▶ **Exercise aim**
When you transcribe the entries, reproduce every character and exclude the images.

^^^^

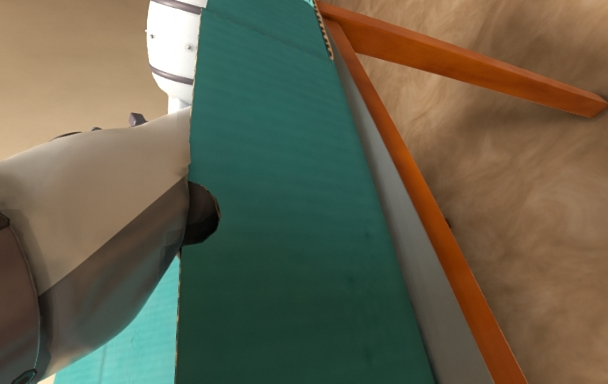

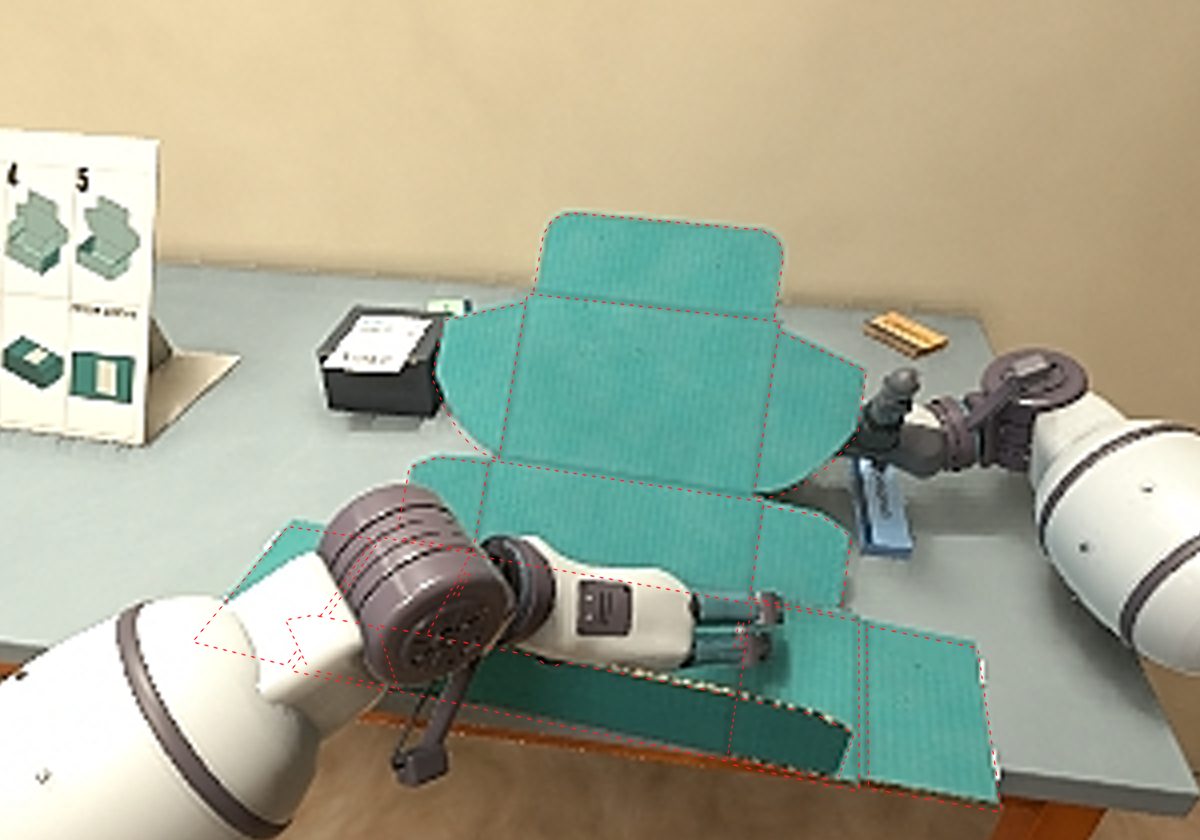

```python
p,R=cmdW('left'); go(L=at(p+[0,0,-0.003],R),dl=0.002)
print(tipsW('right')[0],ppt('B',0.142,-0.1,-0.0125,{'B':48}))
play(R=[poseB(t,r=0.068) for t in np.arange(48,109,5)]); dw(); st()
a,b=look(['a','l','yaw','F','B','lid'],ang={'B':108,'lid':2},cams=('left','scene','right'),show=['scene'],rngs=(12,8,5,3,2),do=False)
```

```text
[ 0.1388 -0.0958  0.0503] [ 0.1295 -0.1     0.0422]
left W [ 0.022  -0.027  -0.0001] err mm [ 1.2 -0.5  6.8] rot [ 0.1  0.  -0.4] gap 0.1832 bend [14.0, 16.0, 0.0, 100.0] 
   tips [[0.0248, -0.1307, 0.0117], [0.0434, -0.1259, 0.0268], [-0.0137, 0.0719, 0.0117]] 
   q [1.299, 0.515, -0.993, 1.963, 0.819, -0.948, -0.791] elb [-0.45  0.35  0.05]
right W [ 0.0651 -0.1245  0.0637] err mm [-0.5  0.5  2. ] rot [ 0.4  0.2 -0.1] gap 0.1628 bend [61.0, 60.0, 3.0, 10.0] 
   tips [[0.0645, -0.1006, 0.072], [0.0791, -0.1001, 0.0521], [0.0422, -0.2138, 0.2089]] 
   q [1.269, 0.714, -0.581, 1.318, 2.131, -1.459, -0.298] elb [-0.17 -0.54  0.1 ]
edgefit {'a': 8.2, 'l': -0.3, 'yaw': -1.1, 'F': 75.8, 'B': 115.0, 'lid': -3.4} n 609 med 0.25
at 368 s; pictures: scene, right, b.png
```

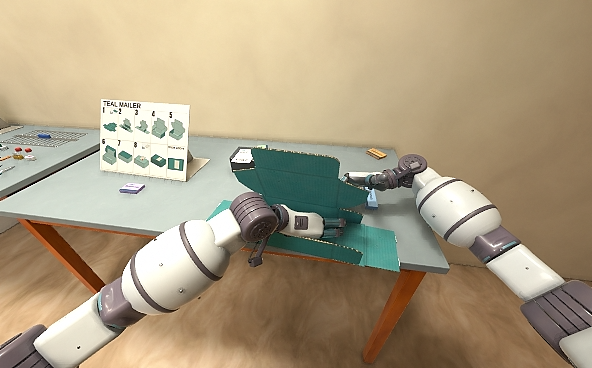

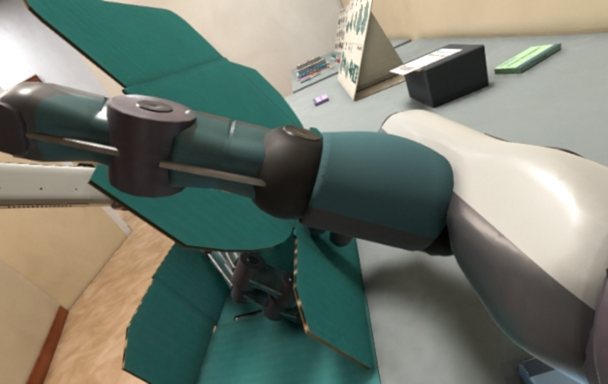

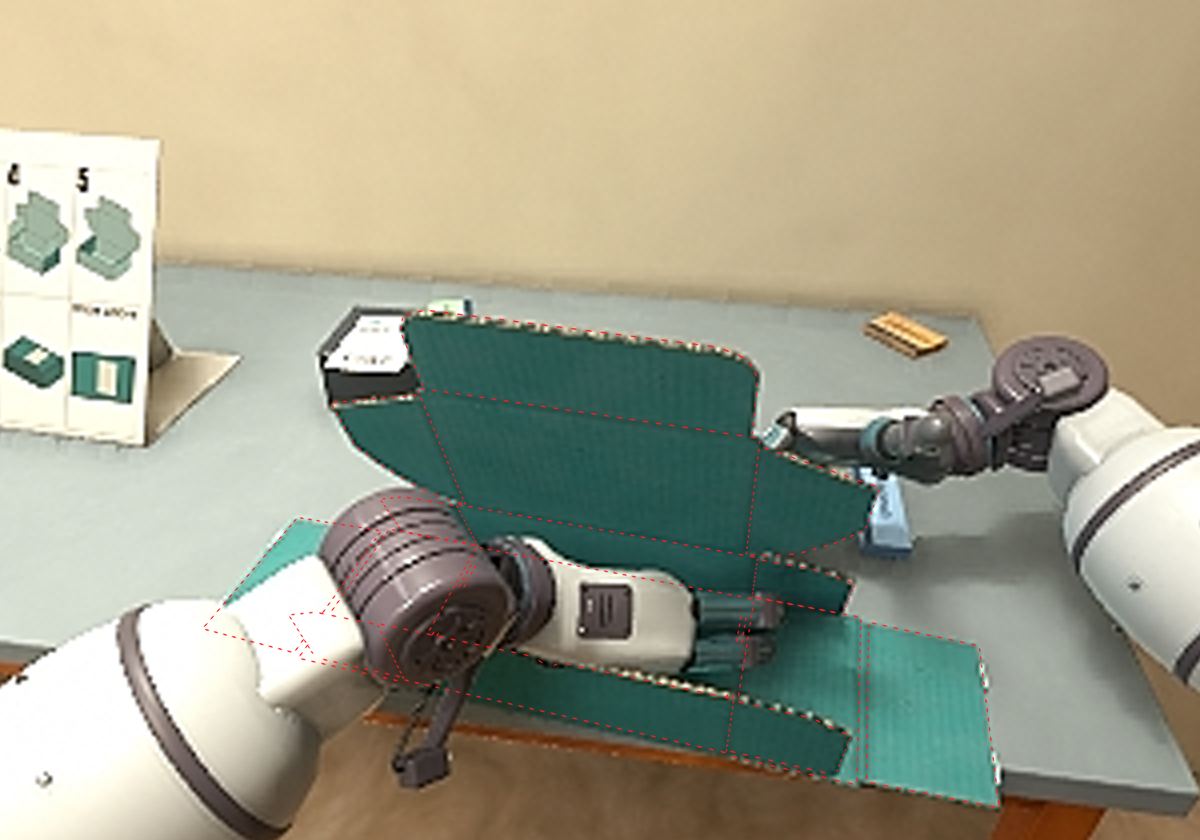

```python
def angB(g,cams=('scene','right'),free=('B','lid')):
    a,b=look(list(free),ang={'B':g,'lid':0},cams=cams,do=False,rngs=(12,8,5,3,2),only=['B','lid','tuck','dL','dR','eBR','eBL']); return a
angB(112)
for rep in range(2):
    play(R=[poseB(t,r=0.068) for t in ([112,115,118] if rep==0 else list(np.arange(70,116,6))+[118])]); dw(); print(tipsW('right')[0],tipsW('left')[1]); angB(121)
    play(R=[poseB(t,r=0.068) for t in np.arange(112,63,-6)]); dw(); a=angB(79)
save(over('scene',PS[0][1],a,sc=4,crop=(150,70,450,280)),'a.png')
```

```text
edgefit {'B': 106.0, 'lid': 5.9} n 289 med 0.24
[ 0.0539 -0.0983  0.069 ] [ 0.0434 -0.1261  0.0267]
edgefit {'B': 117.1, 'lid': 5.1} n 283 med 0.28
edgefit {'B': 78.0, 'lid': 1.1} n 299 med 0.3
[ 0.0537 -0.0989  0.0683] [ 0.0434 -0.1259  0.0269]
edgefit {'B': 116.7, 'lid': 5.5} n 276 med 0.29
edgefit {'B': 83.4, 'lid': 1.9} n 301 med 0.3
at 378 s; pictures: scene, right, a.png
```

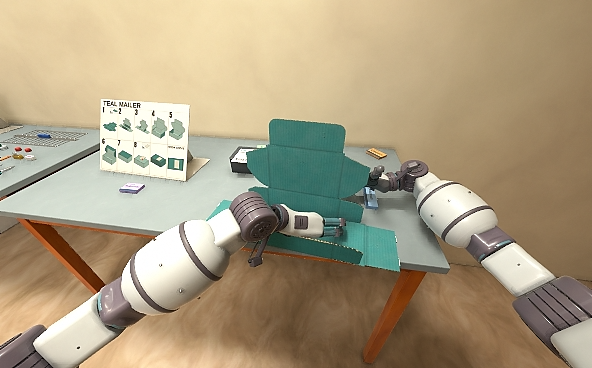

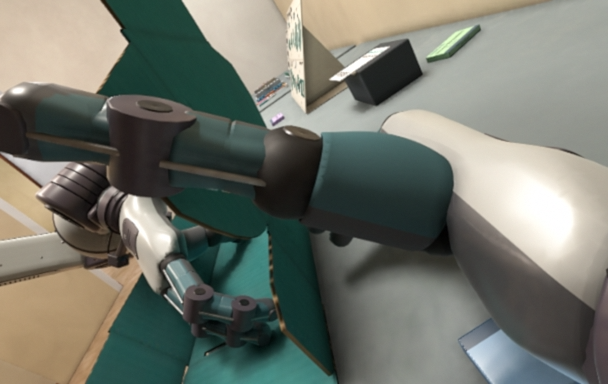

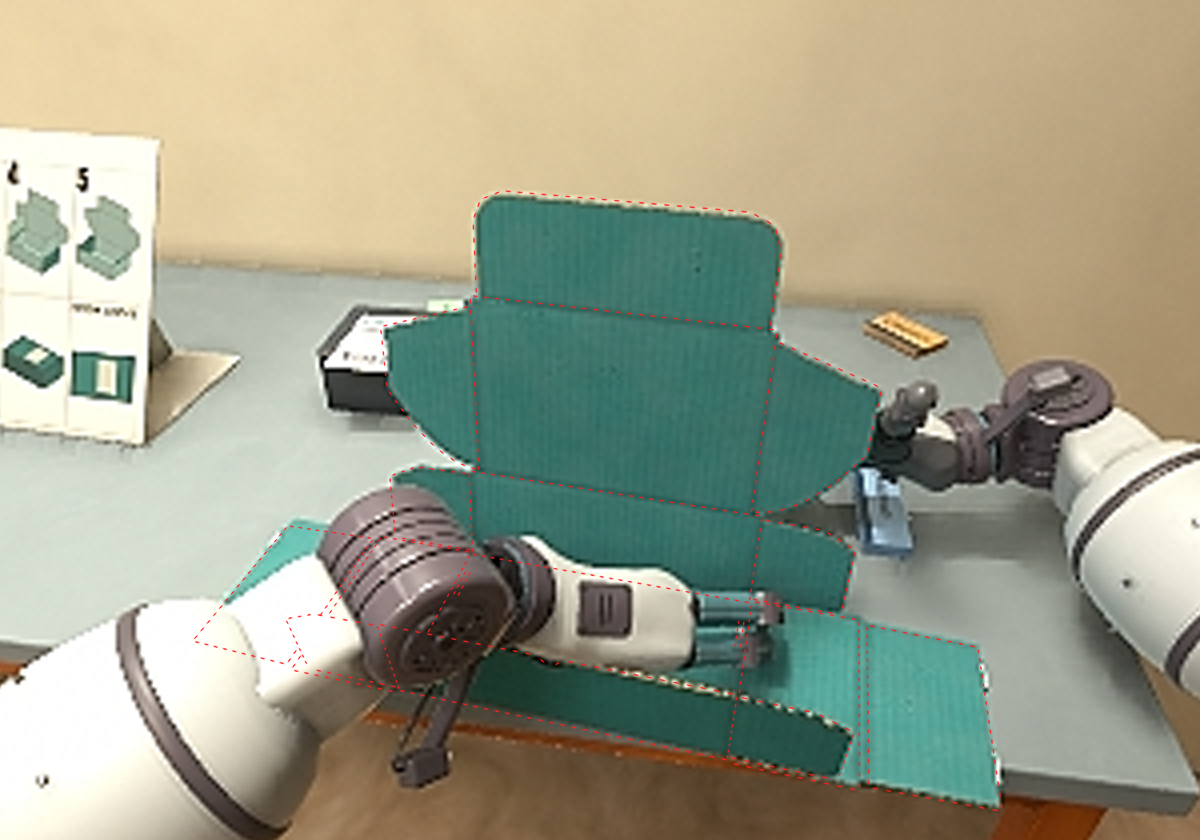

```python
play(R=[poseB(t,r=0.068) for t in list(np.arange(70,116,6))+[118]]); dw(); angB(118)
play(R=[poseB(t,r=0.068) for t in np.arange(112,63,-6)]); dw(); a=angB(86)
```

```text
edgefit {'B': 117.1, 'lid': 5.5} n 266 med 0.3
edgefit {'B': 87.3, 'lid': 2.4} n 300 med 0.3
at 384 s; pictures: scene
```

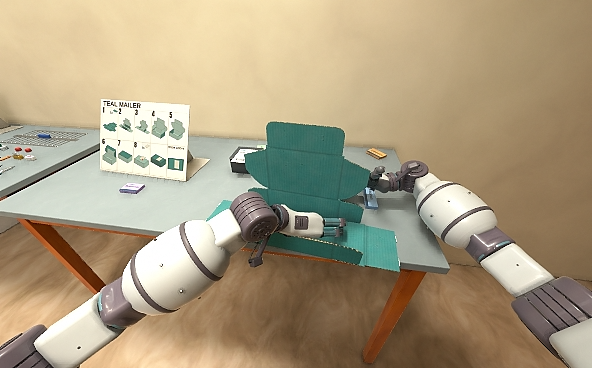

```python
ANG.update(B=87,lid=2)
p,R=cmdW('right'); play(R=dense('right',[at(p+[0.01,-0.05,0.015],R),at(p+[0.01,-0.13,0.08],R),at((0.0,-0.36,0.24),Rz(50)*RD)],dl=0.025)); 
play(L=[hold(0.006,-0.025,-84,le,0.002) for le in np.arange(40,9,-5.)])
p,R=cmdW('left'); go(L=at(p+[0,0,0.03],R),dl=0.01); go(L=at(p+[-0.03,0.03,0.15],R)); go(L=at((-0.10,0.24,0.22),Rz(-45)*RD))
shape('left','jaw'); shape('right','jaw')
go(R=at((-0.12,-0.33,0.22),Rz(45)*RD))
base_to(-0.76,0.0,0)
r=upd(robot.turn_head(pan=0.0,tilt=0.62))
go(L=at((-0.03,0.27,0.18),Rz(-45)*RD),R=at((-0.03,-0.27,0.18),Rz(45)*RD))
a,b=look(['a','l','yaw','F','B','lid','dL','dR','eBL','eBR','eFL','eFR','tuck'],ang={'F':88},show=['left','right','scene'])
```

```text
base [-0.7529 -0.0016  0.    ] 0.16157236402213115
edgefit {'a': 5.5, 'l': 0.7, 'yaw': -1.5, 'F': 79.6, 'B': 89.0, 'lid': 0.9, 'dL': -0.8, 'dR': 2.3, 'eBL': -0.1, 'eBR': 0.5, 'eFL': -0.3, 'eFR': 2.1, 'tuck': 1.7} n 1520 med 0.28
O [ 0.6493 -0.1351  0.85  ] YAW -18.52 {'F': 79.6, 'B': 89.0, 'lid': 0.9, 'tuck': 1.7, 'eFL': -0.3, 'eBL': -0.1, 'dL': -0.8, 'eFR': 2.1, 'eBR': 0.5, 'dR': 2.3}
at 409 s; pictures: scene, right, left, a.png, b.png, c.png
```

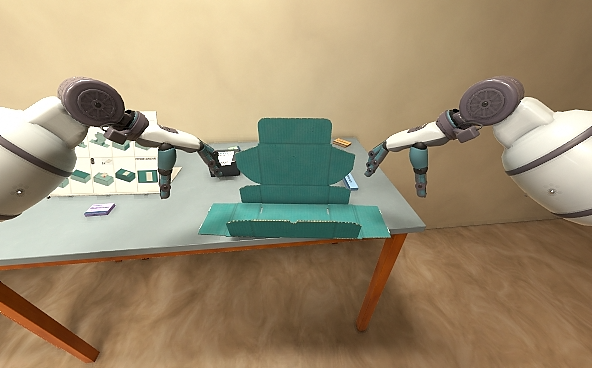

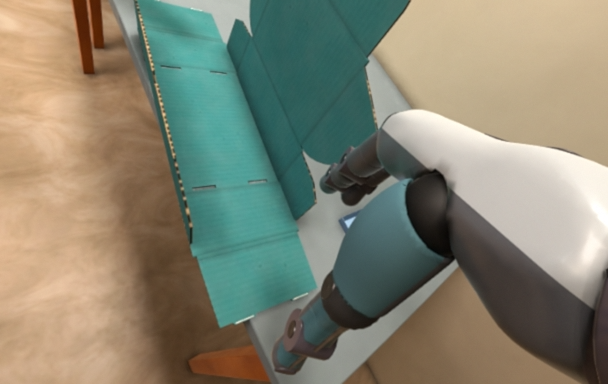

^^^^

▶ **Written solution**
```python
p,R=cmdW('left'); go(L=at(p+[0,0,-0.003],R),dl=0.002)
print(tipsW('right')[0],ppt('B',0.142,-0.1,-0.0125,{'B':48}))
play(R=[poseB(t,r=0.068) for t in np.arange(48,109,5)]); dw(); st()
a,b=look(['a','l','yaw','F','B','lid'],ang={'B':108,'lid':2},cams=('left','scene','right'),show=['scene'],rngs=(12,8,5,3,2),do=False)
```

```text
[ 0.1388 -0.0958  0.0503] [ 0.1295 -0.1     0.0422]
left W [ 0.022  -0.027  -0.0001] err mm [ 1.2 -0.5  6.8] rot [ 0.1  0.  -0.4] gap 0.1832 bend [14.0, 16.0, 0.0, 100.0] 
   tips [[0.0248, -0.1307, 0.0117], [0.0434, -0.1259, 0.0268], [-0.0137, 0.0719, 0.0117]] 
   q [1.299, 0.515, -0.993, 1.963, 0.819, -0.948, -0.791] elb [-0.45  0.35  0.05]
right W [ 0.0651 -0.1245  0.0637] err mm [-0.5  0.5  2. ] rot [ 0.4  0.2 -0.1] gap 0.1628 bend [61.0, 60.0, 3.0, 10.0] 
   tips [[0.0645, -0.1006, 0.072], [0.0791, -0.1001, 0.0521], [0.0422, -0.2138, 0.2089]] 
   q [1.269, 0.714, -0.581, 1.318, 2.131, -1.459, -0.298] elb [-0.17 -0.54  0.1 ]
edgefit {'a': 8.2, 'l': -0.3, 'yaw': -1.1, 'F': 75.8, 'B': 115.0, 'lid': -3.4} n 609 med 0.25
at 368 s; pictures: scene, right, b.png
```




```python
def angB(g,cams=('scene','right'),free=('B','lid')):
    a,b=look(list(free),ang={'B':g,'lid':0},cams=cams,do=False,rngs=(12,8,5,3,2),only=['B','lid','tuck','dL','dR','eBR','eBL']); return a
angB(112)
for rep in range(2):
    play(R=[poseB(t,r=0.068) for t in ([112,115,118] if rep==0 else list(np.arange(70,116,6))+[118])]); dw(); print(tipsW('right')[0],tipsW('left')[1]); angB(121)
    play(R=[poseB(t,r=0.068) for t in np.arange(112,63,-6)]); dw(); a=angB(79)
save(over('scene',PS[0][1],a,sc=4,crop=(150,70,450,280)),'a.png')
```

```text
edgefit {'B': 106.0, 'lid': 5.9} n 289 med 0.24
[ 0.0539 -0.0983  0.069 ] [ 0.0434 -0.1261  0.0267]
edgefit {'B': 117.1, 'lid': 5.1} n 283 med 0.28
edgefit {'B': 78.0, 'lid': 1.1} n 299 med 0.3
[ 0.0537 -0.0989  0.0683] [ 0.0434 -0.1259  0.0269]
edgefit {'B': 116.7, 'lid': 5.5} n 276 med 0.29
edgefit {'B': 83.4, 'lid': 1.9} n 301 med 0.3
at 378 s; pictures: scene, right, a.png
```




```python
play(R=[poseB(t,r=0.068) for t in list(np.arange(70,116,6))+[118]]); dw(); angB(118)
play(R=[poseB(t,r=0.068) for t in np.arange(112,63,-6)]); dw(); a=angB(86)
```

```text
edgefit {'B': 117.1, 'lid': 5.5} n 266 med 0.3
edgefit {'B': 87.3, 'lid': 2.4} n 300 med 0.3
at 384 s; pictures: scene
```


```python
ANG.update(B=87,lid=2)
p,R=cmdW('right'); play(R=dense('right',[at(p+[0.01,-0.05,0.015],R),at(p+[0.01,-0.13,0.08],R),at((0.0,-0.36,0.24),Rz(50)*RD)],dl=0.025)); 
play(L=[hold(0.006,-0.025,-84,le,0.002) for le in np.arange(40,9,-5.)])
p,R=cmdW('left'); go(L=at(p+[0,0,0.03],R),dl=0.01); go(L=at(p+[-0.03,0.03,0.15],R)); go(L=at((-0.10,0.24,0.22),Rz(-45)*RD))
shape('left','jaw'); shape('right','jaw')
go(R=at((-0.12,-0.33,0.22),Rz(45)*RD))
base_to(-0.76,0.0,0)
r=upd(robot.turn_head(pan=0.0,tilt=0.62))
go(L=at((-0.03,0.27,0.18),Rz(-45)*RD),R=at((-0.03,-0.27,0.18),Rz(45)*RD))
a,b=look(['a','l','yaw','F','B','lid','dL','dR','eBL','eBR','eFL','eFR','tuck'],ang={'F':88},show=['left','right','scene'])
```

```text
base [-0.7529 -0.0016  0.    ] 0.16157236402213115
edgefit {'a': 5.5, 'l': 0.7, 'yaw': -1.5, 'F': 79.6, 'B': 89.0, 'lid': 0.9, 'dL': -0.8, 'dR': 2.3, 'eBL': -0.1, 'eBR': 0.5, 'eFL': -0.3, 'eFR': 2.1, 'tuck': 1.7} n 1520 med 0.28
O [ 0.6493 -0.1351  0.85  ] YAW -18.52 {'F': 79.6, 'B': 89.0, 'lid': 0.9, 'tuck': 1.7, 'eFL': -0.3, 'eBL': -0.1, 'dL': -0.8, 'eFR': 2.1, 'eBR': 0.5, 'dR': 2.3}
at 409 s; pictures: scene, right, left, a.png, b.png, c.png
```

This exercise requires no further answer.